A recent consultation by the Department for Energy Security and Net Zero, committed to implementing a framework that would create the environment for investment in long duration energy storage. It included the UK Government’s proposal to introduce a cap and floor scheme for LDES and seeks views on several elements of the approach, including the eligibility criteria, the design considerations, and proposed options for delivering the Powering up Britain Plan. Should the Government progress with these plans it is expected that the consultation will provide revenue certainty for investors by guaranteeing revenue if returns from operating assets drop below the agreed floor.
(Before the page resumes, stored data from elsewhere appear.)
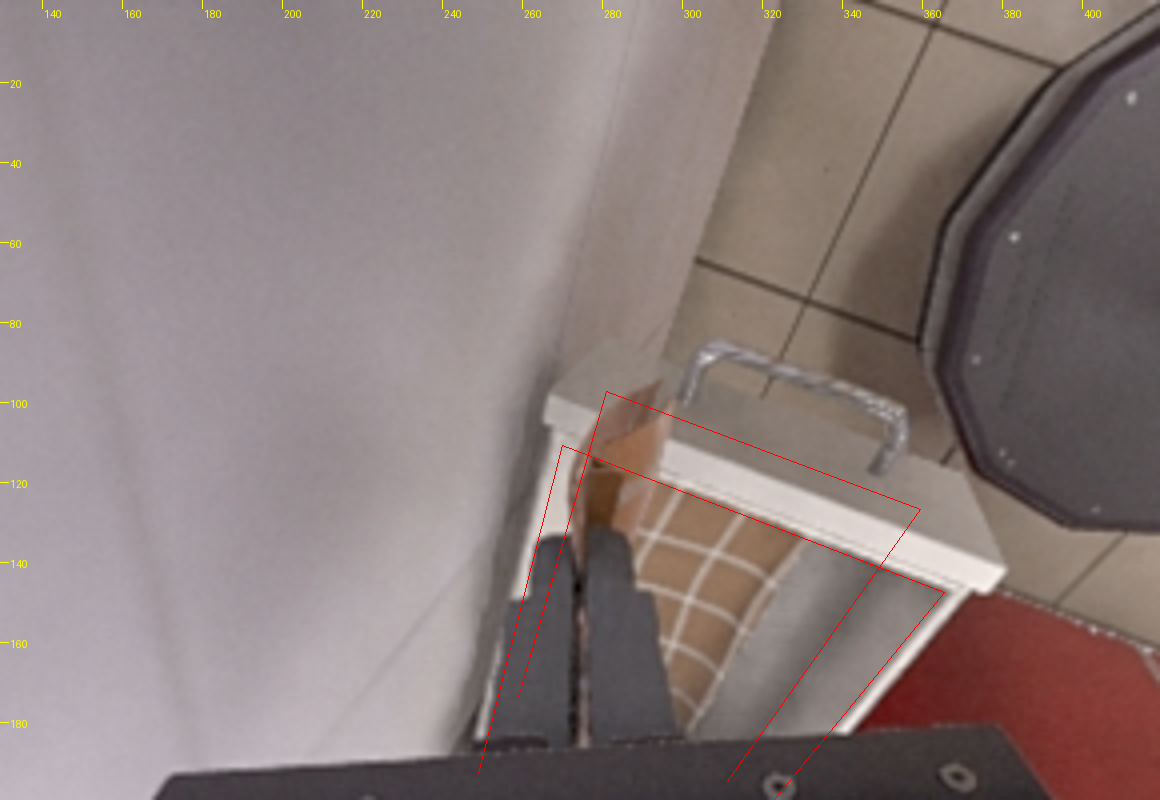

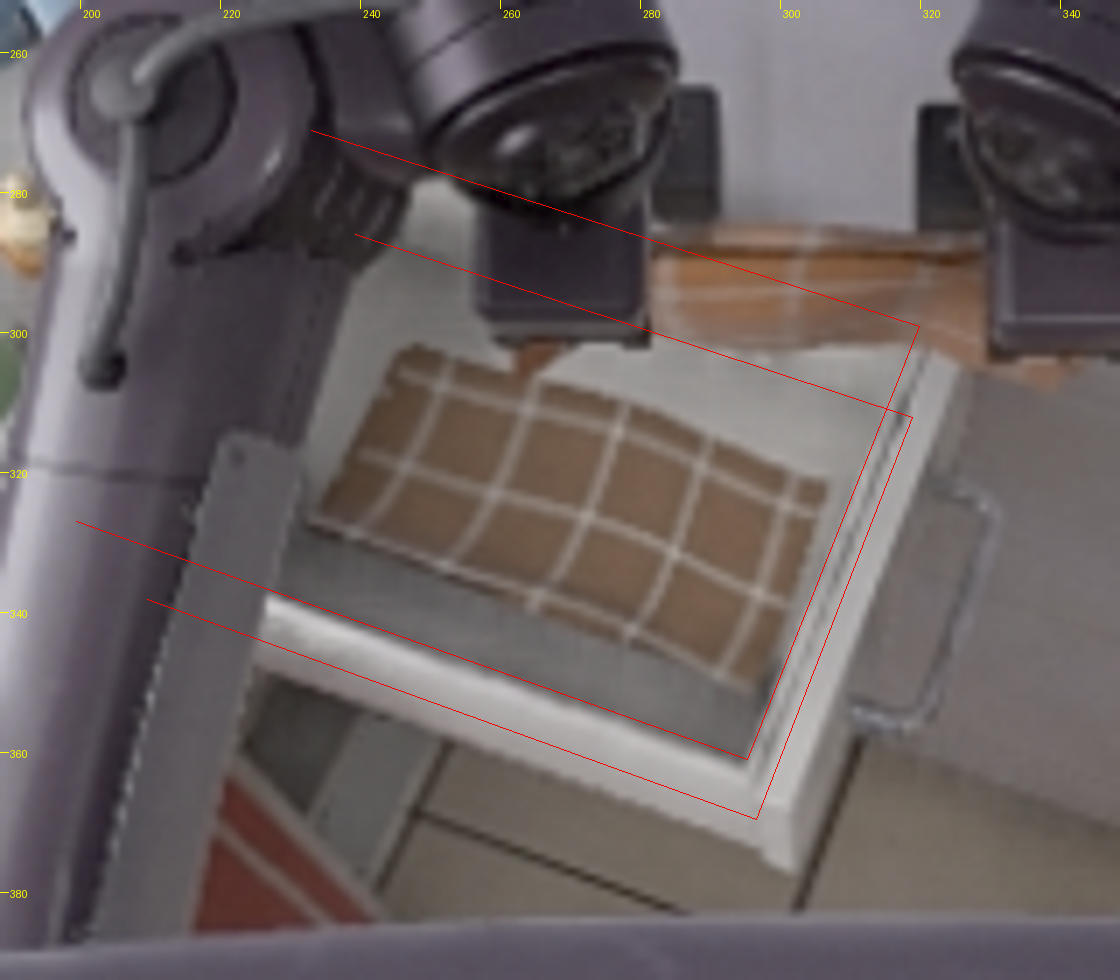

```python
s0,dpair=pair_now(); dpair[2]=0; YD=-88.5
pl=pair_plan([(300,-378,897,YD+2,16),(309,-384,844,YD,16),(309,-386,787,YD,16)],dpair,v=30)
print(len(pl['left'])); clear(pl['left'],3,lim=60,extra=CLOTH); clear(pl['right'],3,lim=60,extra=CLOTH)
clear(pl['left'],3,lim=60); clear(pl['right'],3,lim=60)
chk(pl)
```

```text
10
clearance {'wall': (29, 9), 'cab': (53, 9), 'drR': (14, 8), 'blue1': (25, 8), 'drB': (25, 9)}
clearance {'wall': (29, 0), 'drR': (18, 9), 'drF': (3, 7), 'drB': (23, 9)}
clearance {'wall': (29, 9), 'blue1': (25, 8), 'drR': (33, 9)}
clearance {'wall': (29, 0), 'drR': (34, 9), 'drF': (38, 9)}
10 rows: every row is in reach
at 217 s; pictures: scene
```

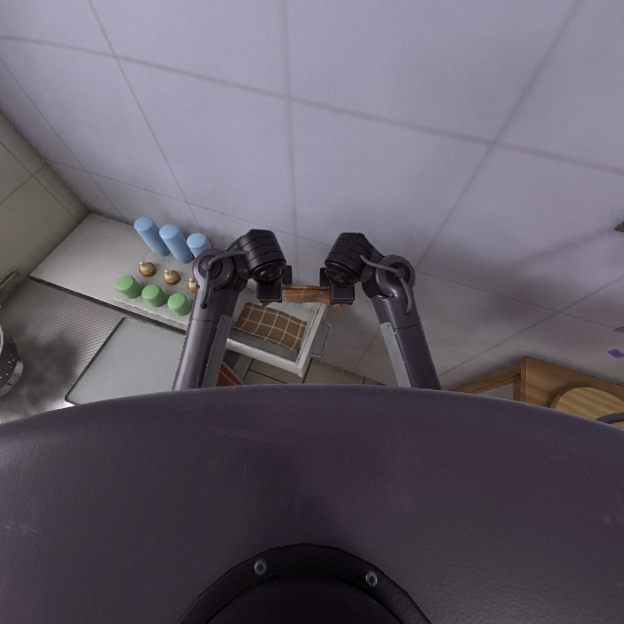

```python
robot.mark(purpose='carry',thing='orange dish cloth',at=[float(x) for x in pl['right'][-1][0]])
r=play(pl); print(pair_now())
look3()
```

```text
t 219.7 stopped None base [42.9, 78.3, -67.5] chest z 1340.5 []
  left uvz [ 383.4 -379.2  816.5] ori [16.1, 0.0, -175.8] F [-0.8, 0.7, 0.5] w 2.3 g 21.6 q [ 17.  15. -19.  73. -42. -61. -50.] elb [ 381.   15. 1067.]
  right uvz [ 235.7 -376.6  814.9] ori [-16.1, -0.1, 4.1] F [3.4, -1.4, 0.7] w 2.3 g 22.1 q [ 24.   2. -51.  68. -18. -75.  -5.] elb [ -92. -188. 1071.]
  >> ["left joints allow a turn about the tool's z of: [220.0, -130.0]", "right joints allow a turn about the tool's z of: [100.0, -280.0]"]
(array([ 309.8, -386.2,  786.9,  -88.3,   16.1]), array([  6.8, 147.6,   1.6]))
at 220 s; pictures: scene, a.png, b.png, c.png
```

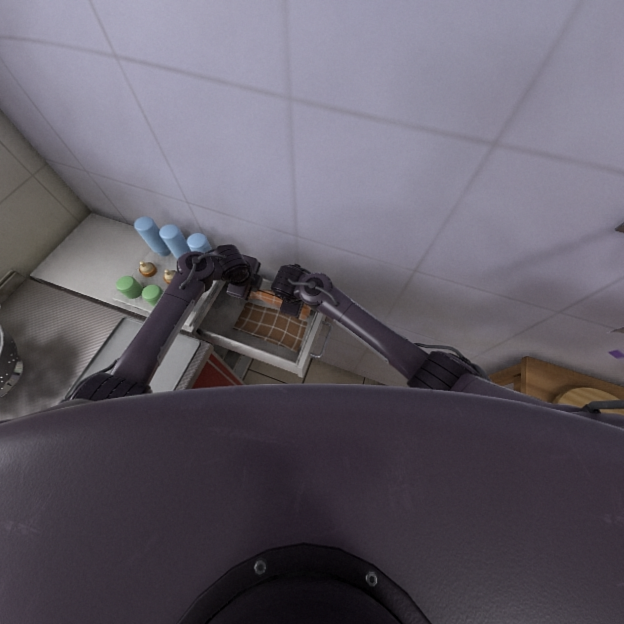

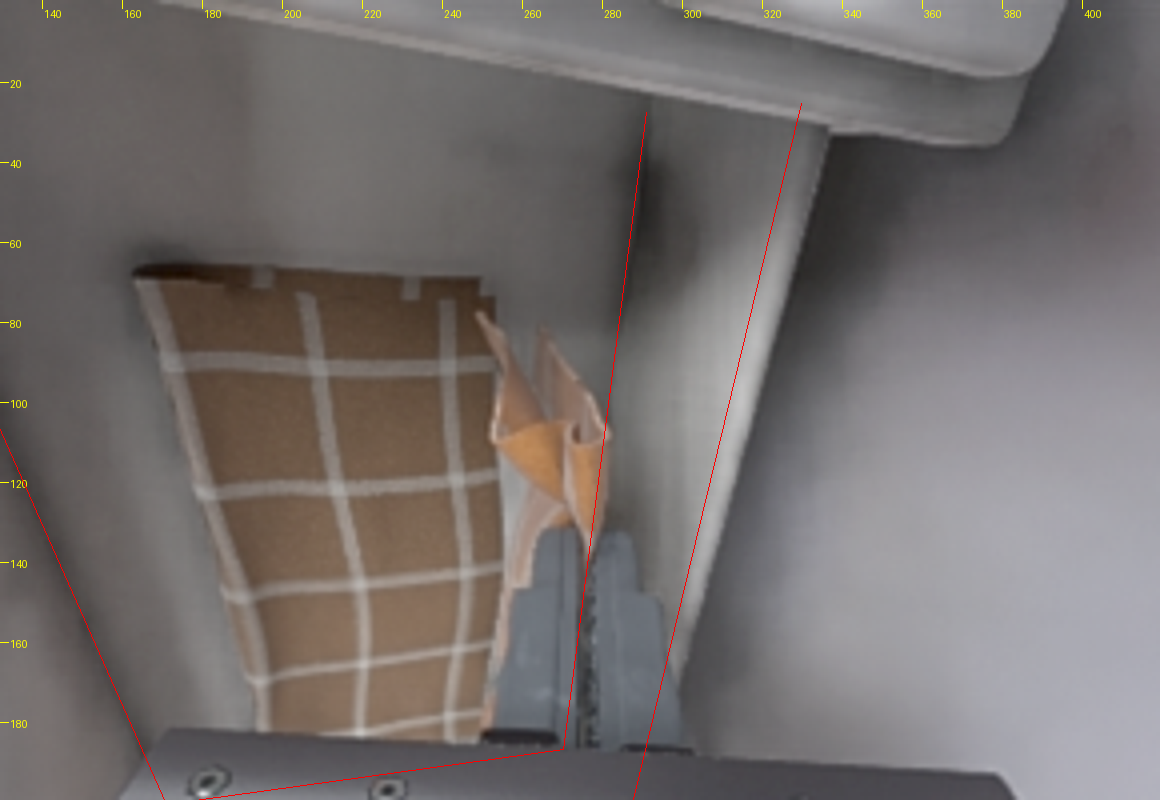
This also offers consumer protection by providing a cap on the revenue that operators can earn, with some or all of the revenue earned over the agreed cap returned to the consumer. To succeed in meeting our storage and net zero targets the government must implement the finalised framework at its earliest convenience, to provide certainty across political cycles. Delays or uncertainty could redirect investment to other countries like Germany, where certainty and opportunity is more readily defined.

Local Area Energy Plans

‘Local Area Energy Plans’ (LAEPs) detail exactly where clean energy generation such as PV and energy storage can be installed to maximise decarbonisation of homes, businesses and industry. Currently around 100 local councils have LAEPs, with Greater Manchester Combined Authority trailblazing, having developed plans for all of its ten boroughs, and being the first at this scale. Participation in LAEPs has not been made a statutory requirement by the central government, though a similar scheme in Scotland has been. There is also no standardised framework for LAEPs, impeding comparisons between plans and benchmarking of progress against net zero targets across a wider geographic scale. By working with local authorities and integrating LDES technology into LAEPs, effective solutions to strategic decarbonisation challenges (e.g. decarbonising domestic/industrial heating) are made possible. Policymakers should therefore consider making LAEPs mandatory and work with stakeholders to develop a funded framework.